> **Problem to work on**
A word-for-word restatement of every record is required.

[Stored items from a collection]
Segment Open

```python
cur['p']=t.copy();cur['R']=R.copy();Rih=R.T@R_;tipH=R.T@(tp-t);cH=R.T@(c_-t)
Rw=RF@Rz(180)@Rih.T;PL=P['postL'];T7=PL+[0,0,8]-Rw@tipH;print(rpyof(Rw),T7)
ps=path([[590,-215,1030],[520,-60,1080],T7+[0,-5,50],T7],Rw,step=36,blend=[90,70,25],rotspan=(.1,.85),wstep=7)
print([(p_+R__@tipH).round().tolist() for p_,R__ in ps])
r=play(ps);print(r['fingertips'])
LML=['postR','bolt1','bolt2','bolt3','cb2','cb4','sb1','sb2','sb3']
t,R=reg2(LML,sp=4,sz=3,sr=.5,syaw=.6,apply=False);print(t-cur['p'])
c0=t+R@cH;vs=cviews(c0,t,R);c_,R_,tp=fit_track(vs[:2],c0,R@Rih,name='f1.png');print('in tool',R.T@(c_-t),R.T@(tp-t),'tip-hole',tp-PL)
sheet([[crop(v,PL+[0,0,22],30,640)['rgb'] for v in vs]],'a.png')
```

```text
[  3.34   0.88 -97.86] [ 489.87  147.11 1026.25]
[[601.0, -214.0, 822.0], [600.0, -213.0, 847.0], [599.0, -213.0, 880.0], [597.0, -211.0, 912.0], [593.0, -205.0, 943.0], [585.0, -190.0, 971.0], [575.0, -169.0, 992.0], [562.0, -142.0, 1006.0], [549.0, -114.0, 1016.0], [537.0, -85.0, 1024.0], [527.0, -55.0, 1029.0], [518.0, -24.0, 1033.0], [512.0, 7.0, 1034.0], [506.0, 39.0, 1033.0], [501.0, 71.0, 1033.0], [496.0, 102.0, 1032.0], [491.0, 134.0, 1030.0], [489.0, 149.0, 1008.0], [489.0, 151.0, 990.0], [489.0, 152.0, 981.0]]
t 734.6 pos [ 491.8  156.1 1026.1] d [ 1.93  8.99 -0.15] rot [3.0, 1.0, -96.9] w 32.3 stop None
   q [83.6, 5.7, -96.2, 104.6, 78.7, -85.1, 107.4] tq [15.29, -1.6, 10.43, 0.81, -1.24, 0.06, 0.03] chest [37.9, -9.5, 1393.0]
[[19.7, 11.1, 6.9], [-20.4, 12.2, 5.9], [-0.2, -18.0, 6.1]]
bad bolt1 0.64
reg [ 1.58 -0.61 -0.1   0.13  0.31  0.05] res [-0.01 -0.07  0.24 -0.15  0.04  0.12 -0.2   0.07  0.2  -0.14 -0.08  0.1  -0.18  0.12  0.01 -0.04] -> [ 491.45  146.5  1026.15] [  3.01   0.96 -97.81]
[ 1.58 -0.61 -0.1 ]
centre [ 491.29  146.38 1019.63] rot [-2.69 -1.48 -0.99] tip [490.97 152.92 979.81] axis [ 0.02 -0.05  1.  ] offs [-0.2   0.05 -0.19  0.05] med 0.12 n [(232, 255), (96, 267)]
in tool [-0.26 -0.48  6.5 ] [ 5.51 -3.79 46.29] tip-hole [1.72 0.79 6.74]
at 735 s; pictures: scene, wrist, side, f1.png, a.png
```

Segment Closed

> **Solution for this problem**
```python
cur['p']=t.copy();cur['R']=R.copy();Rih=R.T@R_;tipH=R.T@(tp-t);cH=R.T@(c_-t)
Rw=RF@Rz(180)@Rih.T;PL=P['postL'];T7=PL+[0,0,8]-Rw@tipH;print(rpyof(Rw),T7)
ps=path([[590,-215,1030],[520,-60,1080],T7+[0,-5,50],T7],Rw,step=36,blend=[90,70,25],rotspan=(.1,.85),wstep=7)
print([(p_+R__@tipH).round().tolist() for p_,R__ in ps])
r=play(ps);print(r['fingertips'])
LML=['postR','bolt1','bolt2','bolt3','cb2','cb4','sb1','sb2','sb3']
t,R=reg2(LML,sp=4,sz=3,sr=.5,syaw=.6,apply=False);print(t-cur['p'])
c0=t+R@cH;vs=cviews(c0,t,R);c_,R_,tp=fit_track(vs[:2],c0,R@Rih,name='f1.png');print('in tool',R.T@(c_-t),R.T@(tp-t),'tip-hole',tp-PL)
sheet([[crop(v,PL+[0,0,22],30,640)['rgb'] for v in vs]],'a.png')
```

```text
[  3.34   0.88 -97.86] [ 489.87  147.11 1026.25]
[[601.0, -214.0, 822.0], [600.0, -213.0, 847.0], [599.0, -213.0, 880.0], [597.0, -211.0, 912.0], [593.0, -205.0, 943.0], [585.0, -190.0, 971.0], [575.0, -169.0, 992.0], [562.0, -142.0, 1006.0], [549.0, -114.0, 1016.0], [537.0, -85.0, 1024.0], [527.0, -55.0, 1029.0], [518.0, -24.0, 1033.0], [512.0, 7.0, 1034.0], [506.0, 39.0, 1033.0], [501.0, 71.0, 1033.0], [496.0, 102.0, 1032.0], [491.0, 134.0, 1030.0], [489.0, 149.0, 1008.0], [489.0, 151.0, 990.0], [489.0, 152.0, 981.0]]
t 734.6 pos [ 491.8  156.1 1026.1] d [ 1.93  8.99 -0.15] rot [3.0, 1.0, -96.9] w 32.3 stop None
   q [83.6, 5.7, -96.2, 104.6, 78.7, -85.1, 107.4] tq [15.29, -1.6, 10.43, 0.81, -1.24, 0.06, 0.03] chest [37.9, -9.5, 1393.0]
[[19.7, 11.1, 6.9], [-20.4, 12.2, 5.9], [-0.2, -18.0, 6.1]]
bad bolt1 0.64
reg [ 1.58 -0.61 -0.1   0.13  0.31  0.05] res [-0.01 -0.07  0.24 -0.15  0.04  0.12 -0.2   0.07  0.2  -0.14 -0.08  0.1  -0.18  0.12  0.01 -0.04] -> [ 491.45  146.5  1026.15] [  3.01   0.96 -97.81]
[ 1.58 -0.61 -0.1 ]
centre [ 491.29  146.38 1019.63] rot [-2.69 -1.48 -0.99] tip [490.97 152.92 979.81] axis [ 0.02 -0.05  1.  ] offs [-0.2   0.05 -0.19  0.05] med 0.12 n [(232, 255), (96, 267)]
in tool [-0.26 -0.48  6.5 ] [ 5.51 -3.79 46.29] tip-hole [1.72 0.79 6.74]
at 735 s; pictures: scene, wrist, side, f1.png, a.png
```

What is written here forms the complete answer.